The author introduces Chen Yelin, researcher Chen Yelin, researcher and doctoral supervisor of the Interdisciplinary Research Center of Biology and Chemistry, Shanghai Institute of Organic Chemistry, Chinese Academy of Sciences
.
He graduated from Peking University with a bachelor's degree in biochemistry and molecular biology, and then entered Vanderbilt University in the United States to conduct research and development of new psychotropic drugs targeting glutamate receptors, and obtained a doctorate degree in neurobiology.

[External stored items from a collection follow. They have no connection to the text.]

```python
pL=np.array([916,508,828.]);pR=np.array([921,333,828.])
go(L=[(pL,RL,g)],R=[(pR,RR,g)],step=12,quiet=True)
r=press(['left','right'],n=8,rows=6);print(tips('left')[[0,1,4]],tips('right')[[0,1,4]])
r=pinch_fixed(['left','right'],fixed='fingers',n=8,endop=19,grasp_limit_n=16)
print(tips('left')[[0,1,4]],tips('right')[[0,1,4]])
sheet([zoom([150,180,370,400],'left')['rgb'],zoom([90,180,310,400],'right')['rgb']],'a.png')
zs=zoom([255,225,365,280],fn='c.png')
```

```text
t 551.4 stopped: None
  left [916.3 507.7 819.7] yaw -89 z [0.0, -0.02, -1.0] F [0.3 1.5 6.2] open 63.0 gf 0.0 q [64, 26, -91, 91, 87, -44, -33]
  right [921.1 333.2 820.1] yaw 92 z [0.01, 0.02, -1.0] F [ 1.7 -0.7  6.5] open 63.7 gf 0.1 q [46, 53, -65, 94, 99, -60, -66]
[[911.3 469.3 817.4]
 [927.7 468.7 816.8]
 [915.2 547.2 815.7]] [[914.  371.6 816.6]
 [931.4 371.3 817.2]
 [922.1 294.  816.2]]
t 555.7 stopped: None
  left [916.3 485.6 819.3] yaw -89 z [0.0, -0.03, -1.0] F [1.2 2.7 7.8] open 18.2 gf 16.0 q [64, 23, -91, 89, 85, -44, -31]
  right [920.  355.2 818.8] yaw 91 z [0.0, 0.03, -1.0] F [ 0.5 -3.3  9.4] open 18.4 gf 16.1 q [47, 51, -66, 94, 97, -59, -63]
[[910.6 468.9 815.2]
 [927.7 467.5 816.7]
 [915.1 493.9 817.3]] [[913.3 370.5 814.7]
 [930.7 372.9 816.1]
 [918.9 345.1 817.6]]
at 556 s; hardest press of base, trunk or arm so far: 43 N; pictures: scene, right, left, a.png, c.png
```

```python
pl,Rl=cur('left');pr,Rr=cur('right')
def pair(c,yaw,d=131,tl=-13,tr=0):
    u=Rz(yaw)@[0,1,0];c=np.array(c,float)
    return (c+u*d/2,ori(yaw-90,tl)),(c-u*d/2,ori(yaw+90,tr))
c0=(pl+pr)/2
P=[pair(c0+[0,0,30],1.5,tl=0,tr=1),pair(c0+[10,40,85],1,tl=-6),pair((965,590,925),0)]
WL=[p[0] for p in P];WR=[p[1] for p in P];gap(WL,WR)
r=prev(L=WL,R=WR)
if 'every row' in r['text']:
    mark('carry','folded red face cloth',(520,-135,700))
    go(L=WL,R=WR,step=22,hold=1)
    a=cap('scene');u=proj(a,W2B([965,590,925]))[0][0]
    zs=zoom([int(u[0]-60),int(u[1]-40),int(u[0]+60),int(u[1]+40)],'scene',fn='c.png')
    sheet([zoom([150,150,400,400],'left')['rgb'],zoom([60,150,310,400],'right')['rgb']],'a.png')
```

The Faculty and Genentech Biotechnology conduct postdoctoral training in the same research area
.
In 2015, he joined the Interdisciplinary Research Center of Biology and Chemistry, Shanghai Institute of Organic Chemistry, Chinese Academy of Sciences as research team leader and researcher, focusing on the pathogenesis of mental diseases and neurodegenerative diseases
.
The research group mainly uses molecular cell neurobiology and pharmacology to study the pathogenic mechanism of brain diseases
.
Professor Huazhi Shen Huazhi Shen (Morgan Sheng), Fellow of the Royal Society; Co-Director of the Stanley Center for Psychiatry at Harvard University and the Broad Institute of MIT; Professor of the Department of Brain and Cognitive Sciences, MIT
.
From 2001 to 2008, he was a professor of the Department of Neuroscience at the Massachusetts Institute of Technology; from 2008 to 2019, he was the senior vice president of neuroscience at Genentech Biotechnology; in 2019, he joined the Broad Institute as the co-director of the Stanley Center for Psychiatry
.
He has served on the editorial boards of Neuron, Journal of Neuroscience, and Current Opinions in Neurobiology, and has published more than 200 peer-reviewed articles to date
.
His main research interests are the molecular mechanisms of synaptic structure and plasticity and the molecular and cellular biology of neurodegenerative diseases
.
Zhou Jia Ph.
D.
candidate at the Interdisciplinary Research Center of Biology and Chemistry, Shanghai Institute of Organic Chemistry, Chinese Academy of Sciences
.
In 2016, he entered Chen Yelin's research group to study for a doctoral degree.
His main research direction is NMDA receptor function and brain diseases
.
Related paper information The original paper was published in Cell Reports, a journal of CellPress Cell Press.